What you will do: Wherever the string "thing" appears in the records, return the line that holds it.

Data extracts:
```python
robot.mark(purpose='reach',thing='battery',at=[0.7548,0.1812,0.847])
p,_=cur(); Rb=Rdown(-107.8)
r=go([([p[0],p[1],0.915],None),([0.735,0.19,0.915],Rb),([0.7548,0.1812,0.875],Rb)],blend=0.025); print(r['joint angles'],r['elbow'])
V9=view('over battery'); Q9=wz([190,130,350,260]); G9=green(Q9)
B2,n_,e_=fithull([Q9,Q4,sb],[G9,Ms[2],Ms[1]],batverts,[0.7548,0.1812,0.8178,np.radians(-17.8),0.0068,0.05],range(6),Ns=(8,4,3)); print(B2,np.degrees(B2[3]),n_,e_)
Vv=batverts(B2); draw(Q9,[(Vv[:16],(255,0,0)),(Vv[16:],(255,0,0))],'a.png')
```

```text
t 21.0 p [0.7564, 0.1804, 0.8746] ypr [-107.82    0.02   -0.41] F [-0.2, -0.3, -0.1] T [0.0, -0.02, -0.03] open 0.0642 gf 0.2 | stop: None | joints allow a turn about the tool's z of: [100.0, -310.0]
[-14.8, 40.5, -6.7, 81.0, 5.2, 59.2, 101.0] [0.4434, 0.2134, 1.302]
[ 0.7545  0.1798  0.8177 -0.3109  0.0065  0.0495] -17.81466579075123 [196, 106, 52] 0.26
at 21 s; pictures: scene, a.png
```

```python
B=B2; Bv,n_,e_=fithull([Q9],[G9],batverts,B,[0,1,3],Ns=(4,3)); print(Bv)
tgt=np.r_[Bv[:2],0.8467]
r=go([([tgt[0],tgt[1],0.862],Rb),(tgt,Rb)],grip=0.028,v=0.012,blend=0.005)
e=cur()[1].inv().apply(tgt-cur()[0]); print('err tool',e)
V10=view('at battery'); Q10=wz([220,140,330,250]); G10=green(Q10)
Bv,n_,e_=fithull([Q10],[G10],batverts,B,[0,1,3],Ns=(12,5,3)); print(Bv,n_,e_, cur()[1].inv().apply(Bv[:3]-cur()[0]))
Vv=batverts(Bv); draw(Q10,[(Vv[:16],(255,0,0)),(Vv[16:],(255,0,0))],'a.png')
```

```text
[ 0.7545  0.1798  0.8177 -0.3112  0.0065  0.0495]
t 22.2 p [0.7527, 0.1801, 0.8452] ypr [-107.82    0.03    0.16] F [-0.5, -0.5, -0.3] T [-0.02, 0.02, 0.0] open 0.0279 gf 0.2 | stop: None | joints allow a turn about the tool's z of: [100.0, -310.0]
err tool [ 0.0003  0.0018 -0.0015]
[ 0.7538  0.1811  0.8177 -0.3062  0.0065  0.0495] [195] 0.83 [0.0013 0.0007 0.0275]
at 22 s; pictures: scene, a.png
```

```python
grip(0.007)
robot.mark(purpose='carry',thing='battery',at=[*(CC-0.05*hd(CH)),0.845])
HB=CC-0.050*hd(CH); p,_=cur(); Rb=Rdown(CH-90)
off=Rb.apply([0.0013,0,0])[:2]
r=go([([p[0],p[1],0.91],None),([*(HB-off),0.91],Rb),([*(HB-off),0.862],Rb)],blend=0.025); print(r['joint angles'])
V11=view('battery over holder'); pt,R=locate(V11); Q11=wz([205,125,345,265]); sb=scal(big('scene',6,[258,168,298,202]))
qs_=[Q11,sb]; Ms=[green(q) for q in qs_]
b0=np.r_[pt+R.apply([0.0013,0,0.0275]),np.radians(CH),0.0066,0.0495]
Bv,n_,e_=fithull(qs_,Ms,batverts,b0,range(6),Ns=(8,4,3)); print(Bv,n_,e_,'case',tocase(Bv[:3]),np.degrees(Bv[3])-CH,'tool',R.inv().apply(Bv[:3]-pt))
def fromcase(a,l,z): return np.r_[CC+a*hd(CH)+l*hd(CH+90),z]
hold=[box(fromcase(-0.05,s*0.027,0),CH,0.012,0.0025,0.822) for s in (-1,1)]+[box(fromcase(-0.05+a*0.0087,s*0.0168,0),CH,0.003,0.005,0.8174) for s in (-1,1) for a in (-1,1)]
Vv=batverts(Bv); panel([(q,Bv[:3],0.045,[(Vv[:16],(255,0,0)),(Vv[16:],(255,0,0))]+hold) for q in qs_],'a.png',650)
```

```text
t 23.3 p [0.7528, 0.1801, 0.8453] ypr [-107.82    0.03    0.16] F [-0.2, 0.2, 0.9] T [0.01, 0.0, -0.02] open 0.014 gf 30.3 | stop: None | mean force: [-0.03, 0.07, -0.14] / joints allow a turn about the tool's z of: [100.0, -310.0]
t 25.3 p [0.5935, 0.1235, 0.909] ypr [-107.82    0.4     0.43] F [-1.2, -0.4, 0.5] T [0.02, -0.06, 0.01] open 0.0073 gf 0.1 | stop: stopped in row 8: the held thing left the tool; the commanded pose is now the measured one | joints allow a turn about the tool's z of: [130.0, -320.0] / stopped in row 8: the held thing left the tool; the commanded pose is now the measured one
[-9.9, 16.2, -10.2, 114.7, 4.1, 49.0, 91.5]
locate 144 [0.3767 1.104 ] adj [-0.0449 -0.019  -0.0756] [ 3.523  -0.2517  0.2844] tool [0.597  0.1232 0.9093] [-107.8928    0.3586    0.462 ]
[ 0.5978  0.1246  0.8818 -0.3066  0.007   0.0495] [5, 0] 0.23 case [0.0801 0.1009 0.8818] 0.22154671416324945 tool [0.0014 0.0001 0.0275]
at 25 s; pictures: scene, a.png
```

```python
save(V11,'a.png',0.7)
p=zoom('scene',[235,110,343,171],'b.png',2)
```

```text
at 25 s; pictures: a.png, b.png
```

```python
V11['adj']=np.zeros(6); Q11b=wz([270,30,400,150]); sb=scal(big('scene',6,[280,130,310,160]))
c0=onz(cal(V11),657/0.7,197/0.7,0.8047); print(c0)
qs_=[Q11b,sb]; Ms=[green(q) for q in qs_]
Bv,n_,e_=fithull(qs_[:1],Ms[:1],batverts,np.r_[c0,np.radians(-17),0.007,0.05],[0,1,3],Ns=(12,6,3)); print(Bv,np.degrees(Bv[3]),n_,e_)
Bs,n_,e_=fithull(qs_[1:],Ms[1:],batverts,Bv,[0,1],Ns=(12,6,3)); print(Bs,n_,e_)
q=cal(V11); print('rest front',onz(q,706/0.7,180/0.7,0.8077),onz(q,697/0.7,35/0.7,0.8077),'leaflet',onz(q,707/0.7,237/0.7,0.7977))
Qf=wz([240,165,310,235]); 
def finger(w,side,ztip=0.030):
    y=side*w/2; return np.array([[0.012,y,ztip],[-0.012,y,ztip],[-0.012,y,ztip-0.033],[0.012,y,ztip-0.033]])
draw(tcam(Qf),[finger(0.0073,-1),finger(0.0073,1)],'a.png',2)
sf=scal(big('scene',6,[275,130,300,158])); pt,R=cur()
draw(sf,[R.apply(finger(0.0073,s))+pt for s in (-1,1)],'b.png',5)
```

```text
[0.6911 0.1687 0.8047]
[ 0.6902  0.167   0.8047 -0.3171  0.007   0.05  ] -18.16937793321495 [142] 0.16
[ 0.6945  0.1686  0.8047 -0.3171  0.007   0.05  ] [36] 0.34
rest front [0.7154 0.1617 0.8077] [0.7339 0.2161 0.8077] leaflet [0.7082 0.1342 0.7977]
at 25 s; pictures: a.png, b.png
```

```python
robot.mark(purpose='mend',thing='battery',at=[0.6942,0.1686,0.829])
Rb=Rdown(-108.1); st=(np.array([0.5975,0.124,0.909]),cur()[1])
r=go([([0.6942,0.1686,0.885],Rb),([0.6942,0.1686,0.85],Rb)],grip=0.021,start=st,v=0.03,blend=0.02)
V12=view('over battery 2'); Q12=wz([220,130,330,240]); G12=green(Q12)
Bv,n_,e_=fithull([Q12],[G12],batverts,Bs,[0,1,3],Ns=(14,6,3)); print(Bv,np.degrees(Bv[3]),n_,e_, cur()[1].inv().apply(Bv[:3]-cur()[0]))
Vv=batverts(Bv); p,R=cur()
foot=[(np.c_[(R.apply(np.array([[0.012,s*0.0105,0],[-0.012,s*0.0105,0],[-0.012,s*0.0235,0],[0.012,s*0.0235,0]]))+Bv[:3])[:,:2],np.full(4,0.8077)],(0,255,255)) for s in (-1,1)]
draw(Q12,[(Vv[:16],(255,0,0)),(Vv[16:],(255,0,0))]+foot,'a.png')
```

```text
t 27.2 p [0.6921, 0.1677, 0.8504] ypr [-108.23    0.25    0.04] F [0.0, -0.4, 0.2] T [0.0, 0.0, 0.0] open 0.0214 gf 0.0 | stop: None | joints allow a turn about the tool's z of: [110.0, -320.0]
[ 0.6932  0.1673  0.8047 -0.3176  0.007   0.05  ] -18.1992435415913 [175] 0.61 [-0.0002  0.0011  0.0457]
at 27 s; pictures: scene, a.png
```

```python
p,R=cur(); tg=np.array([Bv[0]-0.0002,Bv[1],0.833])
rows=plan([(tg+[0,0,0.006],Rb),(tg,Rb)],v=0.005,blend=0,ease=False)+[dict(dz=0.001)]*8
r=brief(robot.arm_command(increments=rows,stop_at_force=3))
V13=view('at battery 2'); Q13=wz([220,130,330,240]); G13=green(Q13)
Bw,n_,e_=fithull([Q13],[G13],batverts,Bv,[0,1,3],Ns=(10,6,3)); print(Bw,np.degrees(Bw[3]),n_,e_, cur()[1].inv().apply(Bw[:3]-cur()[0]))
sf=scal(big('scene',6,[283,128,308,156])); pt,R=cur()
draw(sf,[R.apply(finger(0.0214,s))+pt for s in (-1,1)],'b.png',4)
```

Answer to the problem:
robot.mark(purpose='reach',thing='battery',at=[0.7548,0.1812,0.847])
robot.mark(purpose='carry',thing='battery',at=[*(CC-0.05*hd(CH)),0.845])
t 25.3 p [0.5935, 0.1235, 0.909] ypr [-107.82    0.4     0.43] F [-1.2, -0.4, 0.5] T [0.02, -0.06, 0.01] open 0.0073 gf 0.1 | stop: stopped in row 8: the held thing left the tool; the commanded pose is now the measured one | joints allow a turn about the tool's z of: [130.0, -320.0] / stopped in row 8: the held thing left the tool; the commanded pose is now the measured one
robot.mark(purpose='mend',thing='battery',at=[0.6942,0.1686,0.829])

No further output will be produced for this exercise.